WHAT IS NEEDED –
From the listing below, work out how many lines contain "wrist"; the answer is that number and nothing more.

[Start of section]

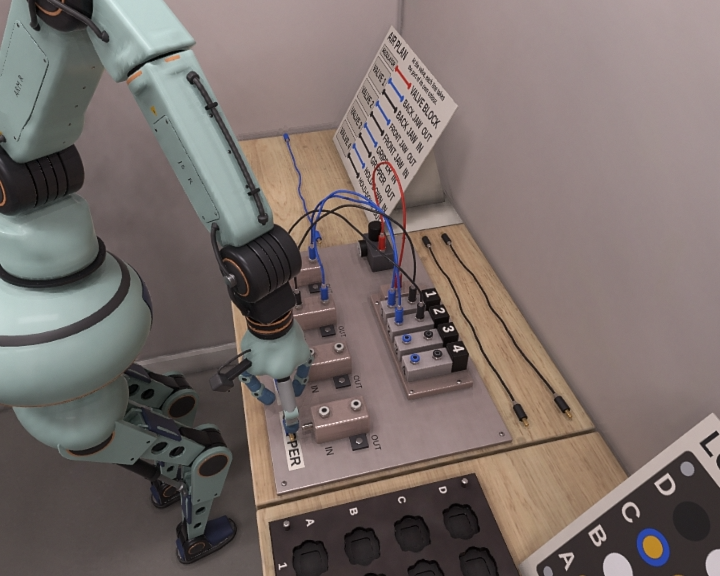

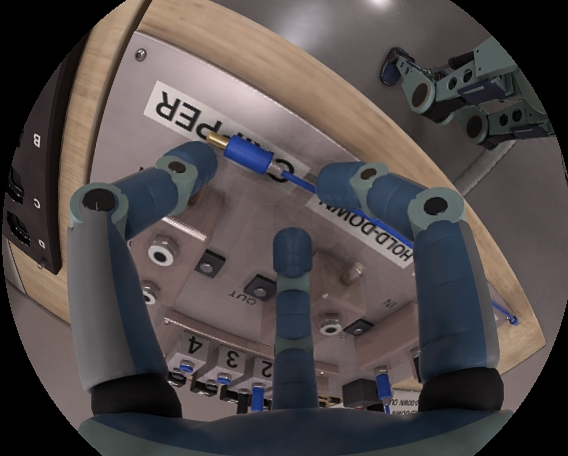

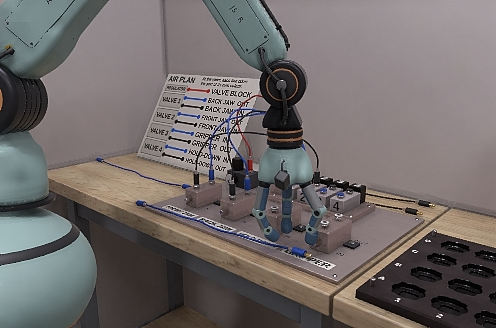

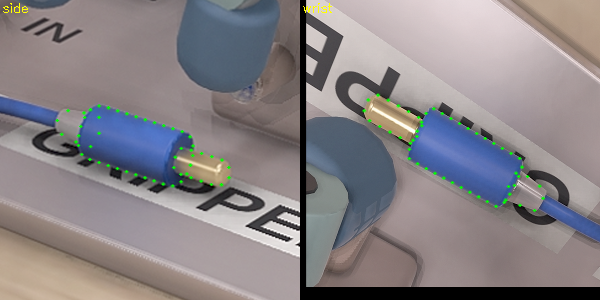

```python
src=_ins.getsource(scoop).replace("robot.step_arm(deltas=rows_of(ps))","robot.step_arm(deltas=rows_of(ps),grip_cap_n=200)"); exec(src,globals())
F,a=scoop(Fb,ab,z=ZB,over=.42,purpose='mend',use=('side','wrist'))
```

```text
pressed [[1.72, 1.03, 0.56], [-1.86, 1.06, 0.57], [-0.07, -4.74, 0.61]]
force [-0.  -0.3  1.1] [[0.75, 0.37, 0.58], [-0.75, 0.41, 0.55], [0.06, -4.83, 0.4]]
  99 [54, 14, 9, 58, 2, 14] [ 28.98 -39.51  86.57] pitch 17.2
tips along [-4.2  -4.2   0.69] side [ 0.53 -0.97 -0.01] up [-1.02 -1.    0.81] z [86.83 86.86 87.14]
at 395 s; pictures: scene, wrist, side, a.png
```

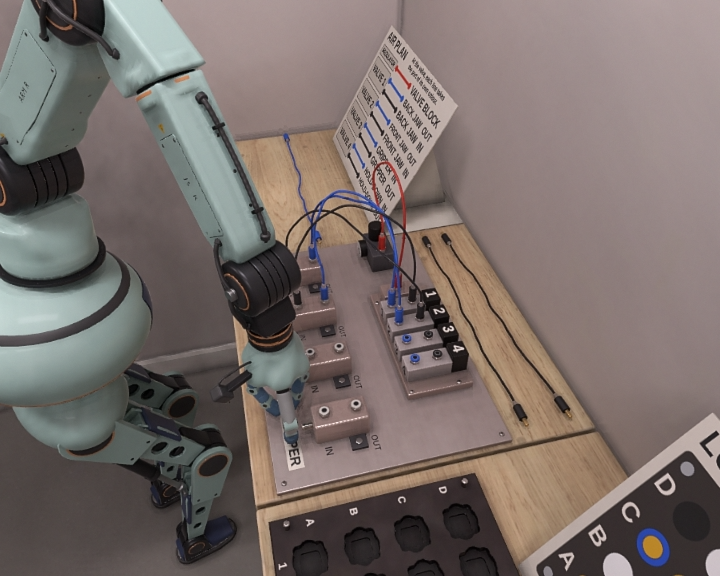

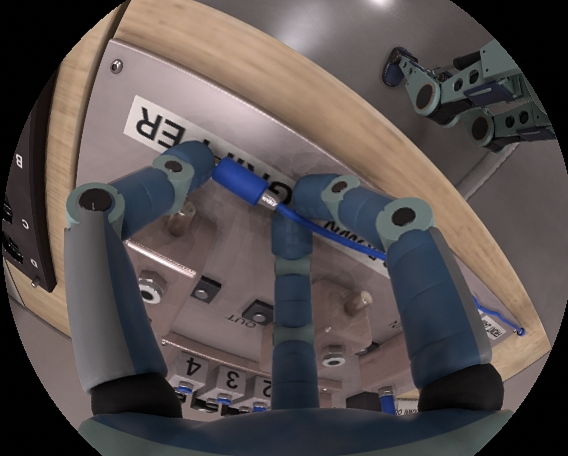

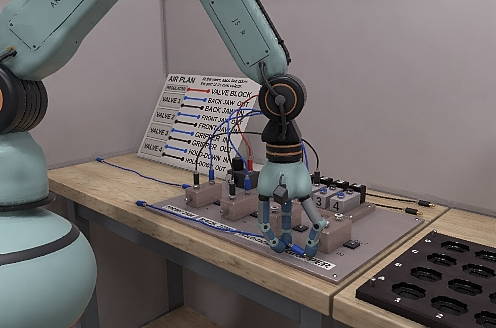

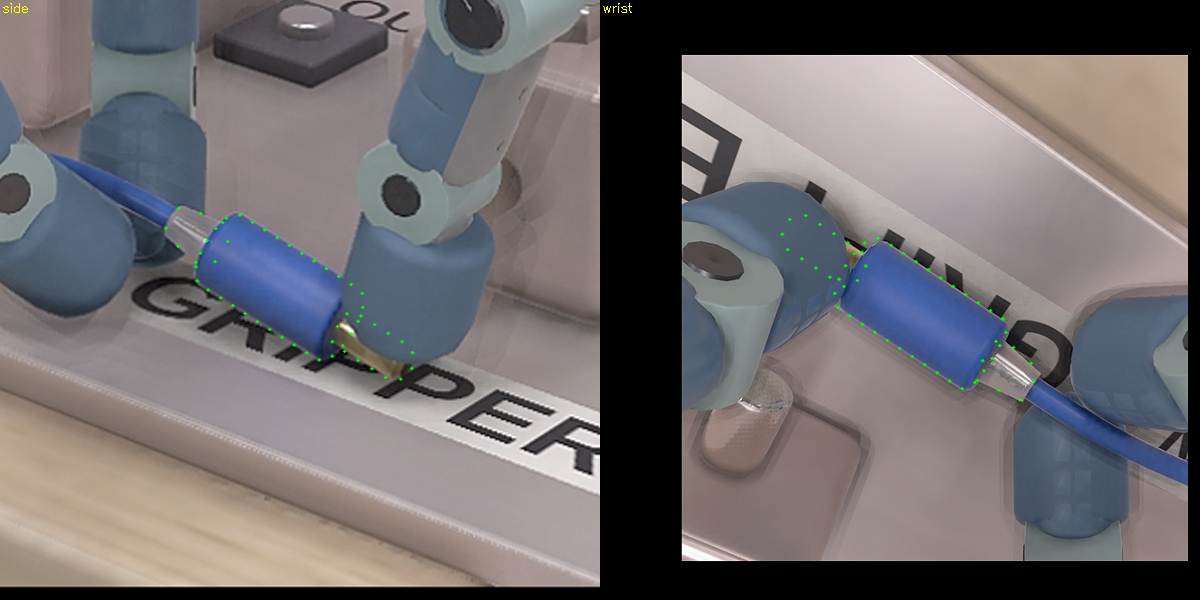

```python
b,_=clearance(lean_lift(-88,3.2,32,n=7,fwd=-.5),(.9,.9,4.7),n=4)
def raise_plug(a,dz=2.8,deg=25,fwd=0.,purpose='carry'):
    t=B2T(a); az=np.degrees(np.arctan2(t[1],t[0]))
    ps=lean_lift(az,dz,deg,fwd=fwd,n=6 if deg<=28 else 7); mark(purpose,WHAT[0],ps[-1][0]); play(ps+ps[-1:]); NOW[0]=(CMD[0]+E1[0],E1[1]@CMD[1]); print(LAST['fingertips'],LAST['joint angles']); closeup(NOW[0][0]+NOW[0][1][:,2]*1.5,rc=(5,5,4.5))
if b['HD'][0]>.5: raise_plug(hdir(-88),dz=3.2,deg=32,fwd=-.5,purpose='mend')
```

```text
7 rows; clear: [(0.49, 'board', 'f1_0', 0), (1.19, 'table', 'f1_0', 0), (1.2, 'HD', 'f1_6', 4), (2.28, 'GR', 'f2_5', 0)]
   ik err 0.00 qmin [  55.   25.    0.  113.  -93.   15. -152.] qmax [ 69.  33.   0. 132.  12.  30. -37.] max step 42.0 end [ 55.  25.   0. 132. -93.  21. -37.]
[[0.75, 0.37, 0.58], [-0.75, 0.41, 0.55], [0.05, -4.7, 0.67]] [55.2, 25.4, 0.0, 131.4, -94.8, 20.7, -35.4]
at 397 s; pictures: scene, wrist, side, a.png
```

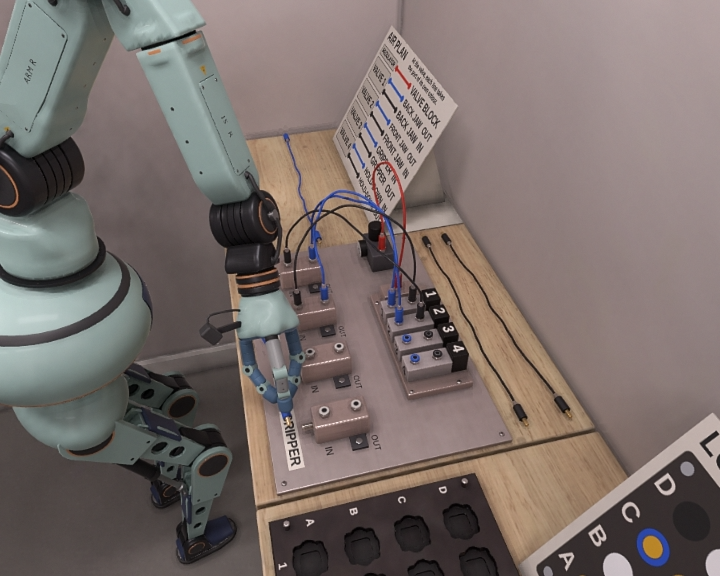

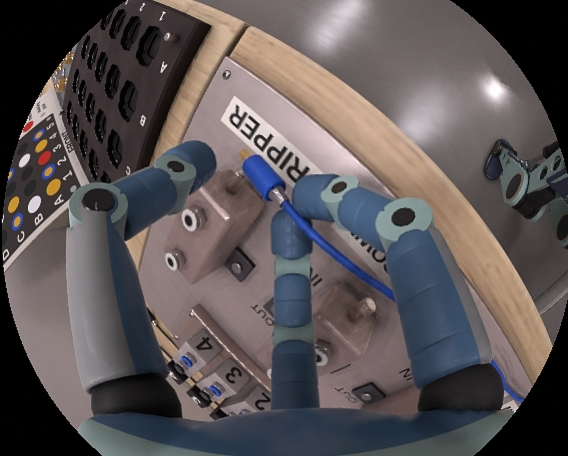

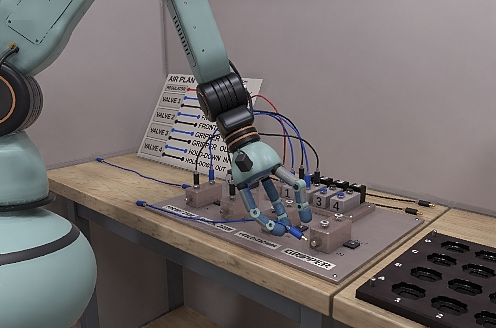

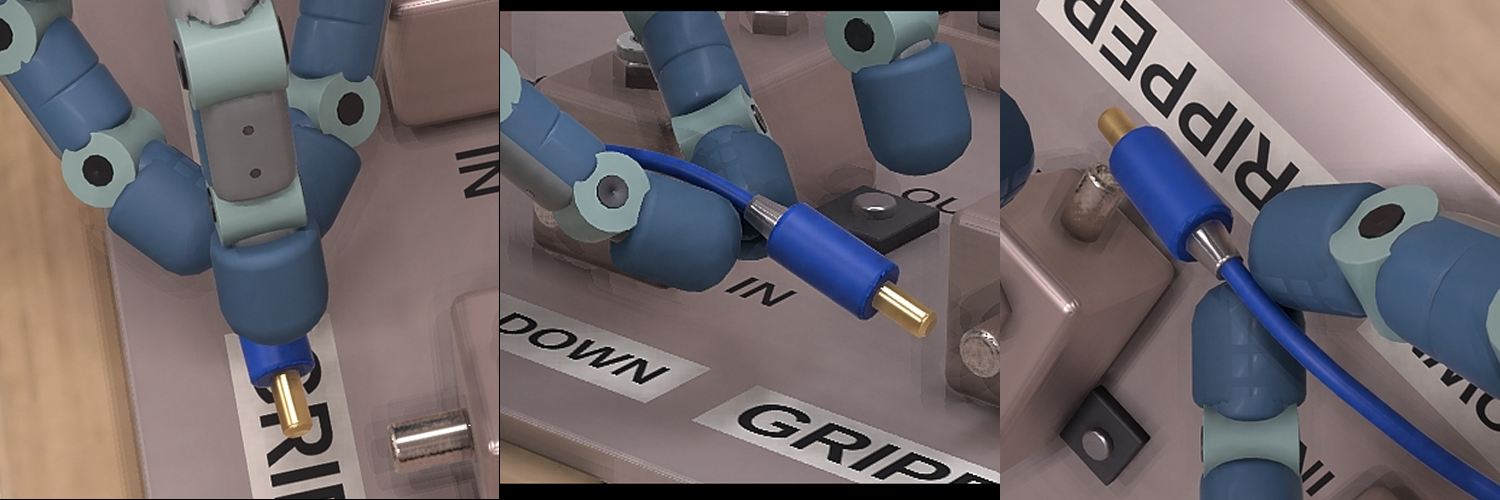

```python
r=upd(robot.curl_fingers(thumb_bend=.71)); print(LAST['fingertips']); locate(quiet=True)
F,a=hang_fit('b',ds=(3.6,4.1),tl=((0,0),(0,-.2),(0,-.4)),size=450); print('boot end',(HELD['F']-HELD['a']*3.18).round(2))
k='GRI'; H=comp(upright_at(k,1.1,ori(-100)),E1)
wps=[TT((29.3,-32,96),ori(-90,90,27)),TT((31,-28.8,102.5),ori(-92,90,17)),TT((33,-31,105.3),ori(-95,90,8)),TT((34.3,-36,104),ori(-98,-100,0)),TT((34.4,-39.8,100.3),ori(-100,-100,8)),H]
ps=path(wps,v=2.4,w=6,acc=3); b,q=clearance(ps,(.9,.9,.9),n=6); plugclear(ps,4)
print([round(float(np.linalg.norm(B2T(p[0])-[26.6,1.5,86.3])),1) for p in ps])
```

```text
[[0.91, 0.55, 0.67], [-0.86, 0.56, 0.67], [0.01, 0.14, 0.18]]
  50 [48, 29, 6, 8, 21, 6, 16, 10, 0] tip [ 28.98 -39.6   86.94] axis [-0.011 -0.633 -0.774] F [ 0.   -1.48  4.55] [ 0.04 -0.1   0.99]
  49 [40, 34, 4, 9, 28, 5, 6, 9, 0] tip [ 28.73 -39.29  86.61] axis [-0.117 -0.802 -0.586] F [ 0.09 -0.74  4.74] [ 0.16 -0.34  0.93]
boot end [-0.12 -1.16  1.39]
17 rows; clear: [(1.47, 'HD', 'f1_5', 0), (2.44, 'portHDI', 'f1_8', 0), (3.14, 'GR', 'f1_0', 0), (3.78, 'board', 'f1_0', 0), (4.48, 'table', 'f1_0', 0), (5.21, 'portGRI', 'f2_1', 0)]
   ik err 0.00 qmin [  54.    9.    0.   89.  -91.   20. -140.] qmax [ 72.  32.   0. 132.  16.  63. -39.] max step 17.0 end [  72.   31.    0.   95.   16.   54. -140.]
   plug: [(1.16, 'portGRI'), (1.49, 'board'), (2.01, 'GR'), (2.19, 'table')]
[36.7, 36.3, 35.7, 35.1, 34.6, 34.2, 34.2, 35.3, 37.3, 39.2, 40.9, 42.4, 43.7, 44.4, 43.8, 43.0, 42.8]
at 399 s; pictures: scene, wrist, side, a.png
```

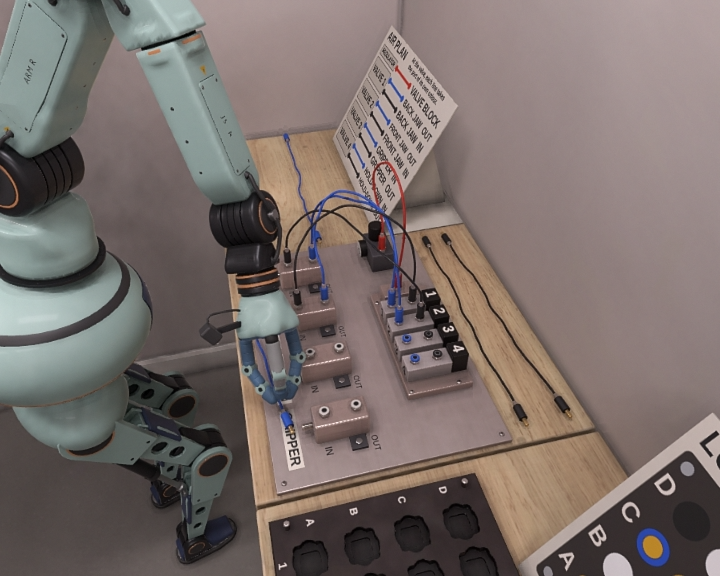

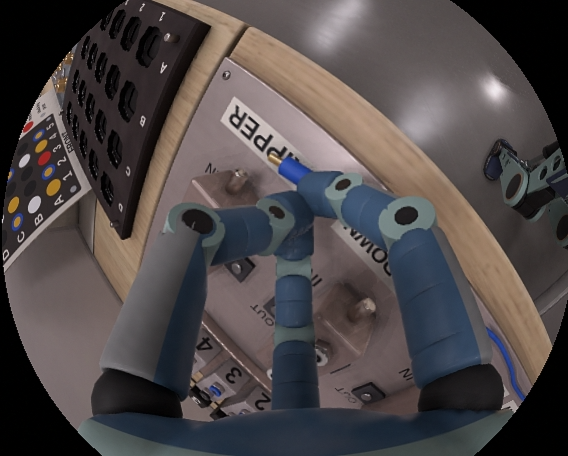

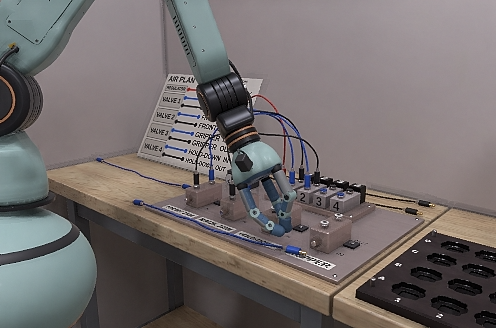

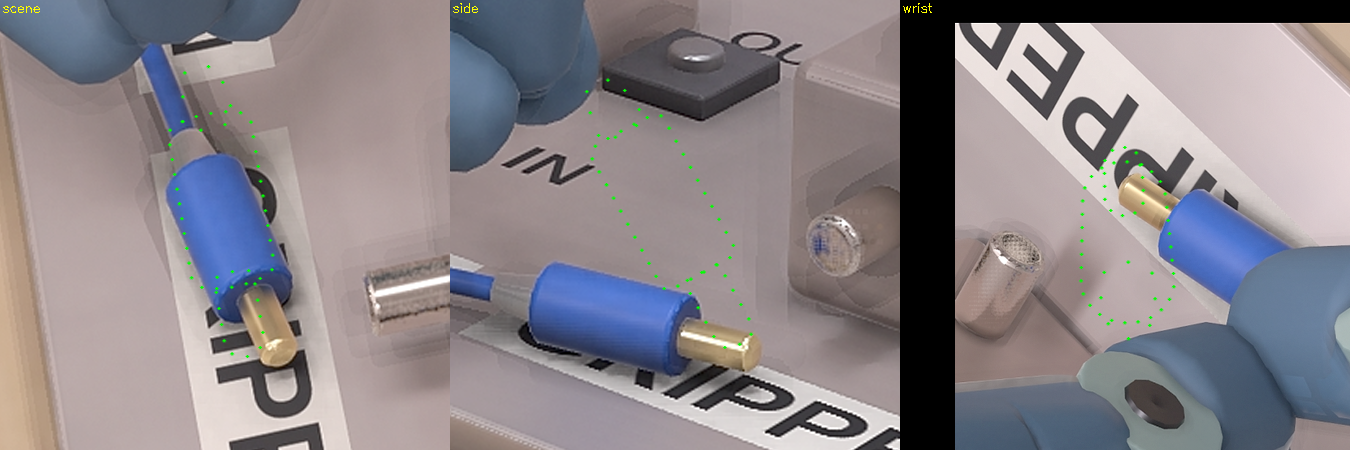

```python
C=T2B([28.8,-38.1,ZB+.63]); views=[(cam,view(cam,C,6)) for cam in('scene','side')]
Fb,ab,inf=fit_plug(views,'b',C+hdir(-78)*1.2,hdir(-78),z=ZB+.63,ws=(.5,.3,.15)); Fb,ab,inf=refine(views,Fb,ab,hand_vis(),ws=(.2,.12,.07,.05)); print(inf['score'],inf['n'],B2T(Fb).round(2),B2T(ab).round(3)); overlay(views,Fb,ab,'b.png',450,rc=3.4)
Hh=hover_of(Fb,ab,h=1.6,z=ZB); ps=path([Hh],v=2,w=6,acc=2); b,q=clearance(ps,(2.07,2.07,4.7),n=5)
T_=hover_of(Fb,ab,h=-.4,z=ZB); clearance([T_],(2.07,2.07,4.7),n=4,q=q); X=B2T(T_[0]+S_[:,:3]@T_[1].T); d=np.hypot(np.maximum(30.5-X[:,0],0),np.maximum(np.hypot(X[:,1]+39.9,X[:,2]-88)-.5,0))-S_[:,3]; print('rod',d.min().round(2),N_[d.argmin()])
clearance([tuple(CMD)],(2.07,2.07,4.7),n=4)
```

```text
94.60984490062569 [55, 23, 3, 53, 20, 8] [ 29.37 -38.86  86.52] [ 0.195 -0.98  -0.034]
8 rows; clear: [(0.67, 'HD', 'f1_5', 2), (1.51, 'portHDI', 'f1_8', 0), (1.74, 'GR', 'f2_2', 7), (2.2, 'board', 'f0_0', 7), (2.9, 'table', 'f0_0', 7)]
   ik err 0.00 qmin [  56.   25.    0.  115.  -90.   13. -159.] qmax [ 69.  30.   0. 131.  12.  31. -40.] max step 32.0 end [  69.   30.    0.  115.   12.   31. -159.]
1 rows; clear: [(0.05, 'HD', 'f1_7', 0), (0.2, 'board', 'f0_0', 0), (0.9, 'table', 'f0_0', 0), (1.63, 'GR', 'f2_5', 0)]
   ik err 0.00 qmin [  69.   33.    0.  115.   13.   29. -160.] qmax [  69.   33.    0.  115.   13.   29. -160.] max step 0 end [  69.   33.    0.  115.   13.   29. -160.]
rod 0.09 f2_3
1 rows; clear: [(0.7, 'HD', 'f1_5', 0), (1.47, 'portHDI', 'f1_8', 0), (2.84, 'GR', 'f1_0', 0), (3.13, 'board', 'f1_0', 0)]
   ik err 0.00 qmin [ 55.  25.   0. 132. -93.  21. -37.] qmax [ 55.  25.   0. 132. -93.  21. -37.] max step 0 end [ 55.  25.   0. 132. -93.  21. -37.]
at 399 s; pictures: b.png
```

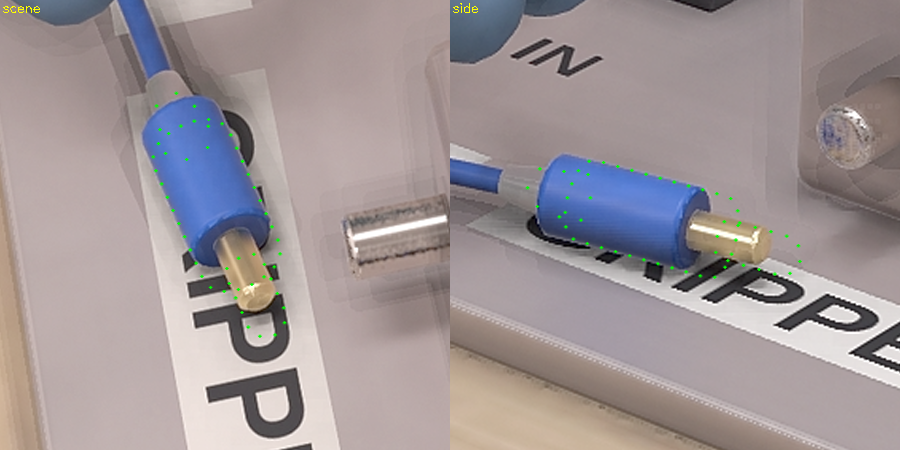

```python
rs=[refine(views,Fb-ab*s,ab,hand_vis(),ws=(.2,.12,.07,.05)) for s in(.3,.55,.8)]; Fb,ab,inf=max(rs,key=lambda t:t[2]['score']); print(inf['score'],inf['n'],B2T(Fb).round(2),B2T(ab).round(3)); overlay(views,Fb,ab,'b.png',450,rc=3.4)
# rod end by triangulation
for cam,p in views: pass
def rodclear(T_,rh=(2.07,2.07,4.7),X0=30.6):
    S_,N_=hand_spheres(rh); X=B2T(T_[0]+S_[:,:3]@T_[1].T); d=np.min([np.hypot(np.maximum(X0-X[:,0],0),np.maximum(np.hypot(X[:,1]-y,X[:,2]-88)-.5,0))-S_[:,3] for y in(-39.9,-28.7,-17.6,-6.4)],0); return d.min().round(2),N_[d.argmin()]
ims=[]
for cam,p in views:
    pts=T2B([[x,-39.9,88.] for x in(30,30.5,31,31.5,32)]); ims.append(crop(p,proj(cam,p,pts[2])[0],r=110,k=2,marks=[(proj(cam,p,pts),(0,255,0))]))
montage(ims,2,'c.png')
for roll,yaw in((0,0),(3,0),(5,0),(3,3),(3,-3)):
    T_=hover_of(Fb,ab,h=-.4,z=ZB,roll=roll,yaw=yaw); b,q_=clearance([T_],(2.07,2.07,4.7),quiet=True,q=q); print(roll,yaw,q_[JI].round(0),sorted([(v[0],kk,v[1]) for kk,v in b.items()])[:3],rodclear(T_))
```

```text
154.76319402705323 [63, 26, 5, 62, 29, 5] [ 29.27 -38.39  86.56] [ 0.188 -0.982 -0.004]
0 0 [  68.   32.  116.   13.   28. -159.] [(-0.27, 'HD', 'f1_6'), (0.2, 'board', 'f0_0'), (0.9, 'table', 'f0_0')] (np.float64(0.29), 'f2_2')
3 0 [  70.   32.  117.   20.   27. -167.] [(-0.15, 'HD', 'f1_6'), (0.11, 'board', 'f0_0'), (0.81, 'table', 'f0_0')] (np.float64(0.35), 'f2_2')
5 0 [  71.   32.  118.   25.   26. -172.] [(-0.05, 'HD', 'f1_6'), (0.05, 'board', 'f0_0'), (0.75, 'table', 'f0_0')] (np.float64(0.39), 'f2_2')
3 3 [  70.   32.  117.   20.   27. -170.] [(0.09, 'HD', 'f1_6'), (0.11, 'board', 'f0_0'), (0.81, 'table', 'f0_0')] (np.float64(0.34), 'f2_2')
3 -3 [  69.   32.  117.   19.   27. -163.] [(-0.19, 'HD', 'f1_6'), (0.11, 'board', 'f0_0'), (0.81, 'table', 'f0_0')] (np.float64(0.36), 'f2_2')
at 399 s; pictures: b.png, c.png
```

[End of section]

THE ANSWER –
4